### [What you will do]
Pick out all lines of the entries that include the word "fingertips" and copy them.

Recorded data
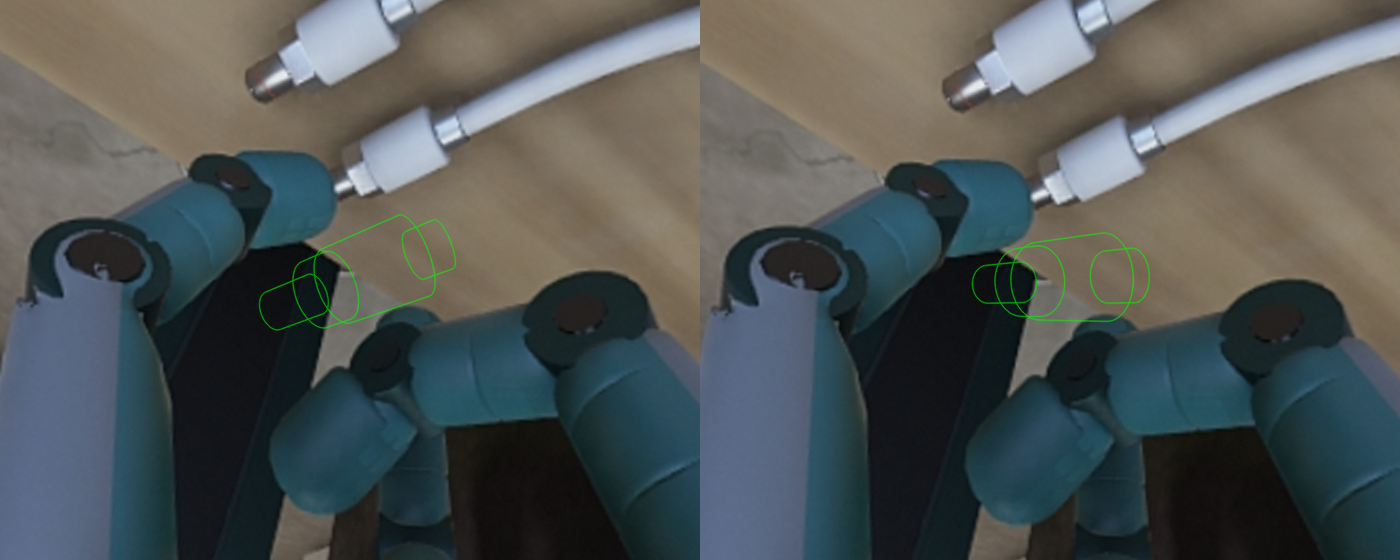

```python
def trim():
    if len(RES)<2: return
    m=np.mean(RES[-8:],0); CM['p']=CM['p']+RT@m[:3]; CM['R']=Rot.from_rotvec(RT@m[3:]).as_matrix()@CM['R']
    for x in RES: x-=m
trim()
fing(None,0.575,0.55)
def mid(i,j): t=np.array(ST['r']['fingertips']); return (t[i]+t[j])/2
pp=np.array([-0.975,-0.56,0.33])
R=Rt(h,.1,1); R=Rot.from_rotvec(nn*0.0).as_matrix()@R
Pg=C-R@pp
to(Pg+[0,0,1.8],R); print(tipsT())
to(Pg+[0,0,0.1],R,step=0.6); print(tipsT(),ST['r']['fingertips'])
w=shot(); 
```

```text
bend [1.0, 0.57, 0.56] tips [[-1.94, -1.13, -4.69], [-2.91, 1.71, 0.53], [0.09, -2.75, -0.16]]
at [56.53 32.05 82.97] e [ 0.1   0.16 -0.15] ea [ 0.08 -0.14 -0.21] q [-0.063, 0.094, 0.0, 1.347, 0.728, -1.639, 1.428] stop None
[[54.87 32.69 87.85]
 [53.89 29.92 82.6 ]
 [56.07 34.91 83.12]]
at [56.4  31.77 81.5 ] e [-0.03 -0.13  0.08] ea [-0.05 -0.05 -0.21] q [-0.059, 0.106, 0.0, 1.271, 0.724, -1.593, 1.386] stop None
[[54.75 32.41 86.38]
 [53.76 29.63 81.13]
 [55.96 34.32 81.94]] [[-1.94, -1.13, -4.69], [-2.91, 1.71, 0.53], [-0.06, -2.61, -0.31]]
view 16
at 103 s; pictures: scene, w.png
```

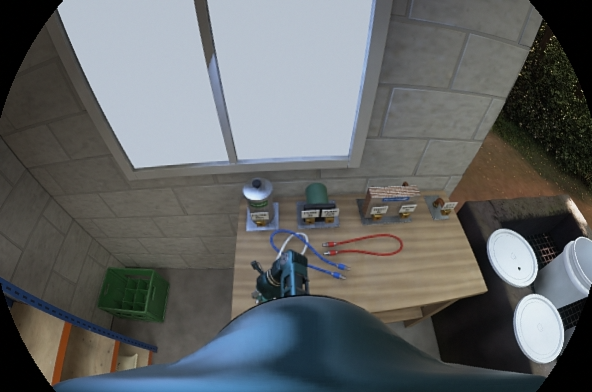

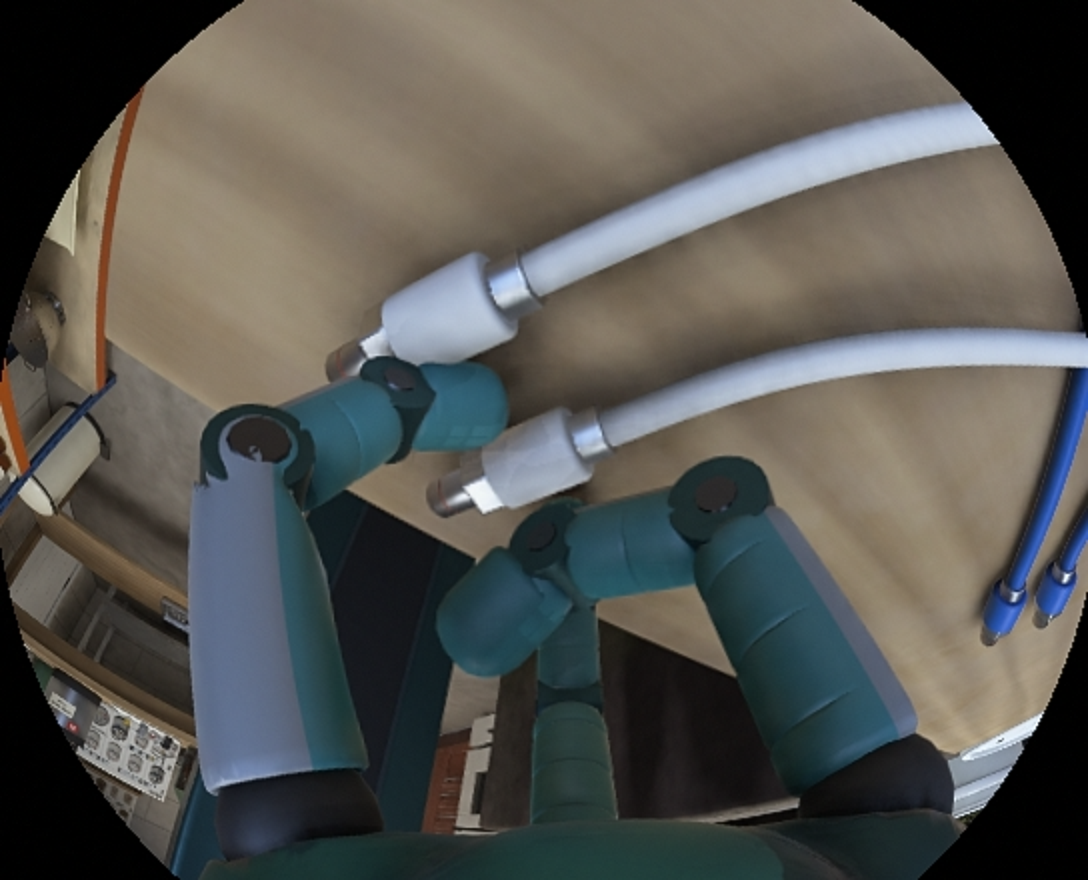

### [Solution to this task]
def mid(i,j): t=np.array(ST['r']['fingertips']); return (t[i]+t[j])/2
to(Pg+[0,0,0.1],R,step=0.6); print(tipsT(),ST['r']['fingertips'])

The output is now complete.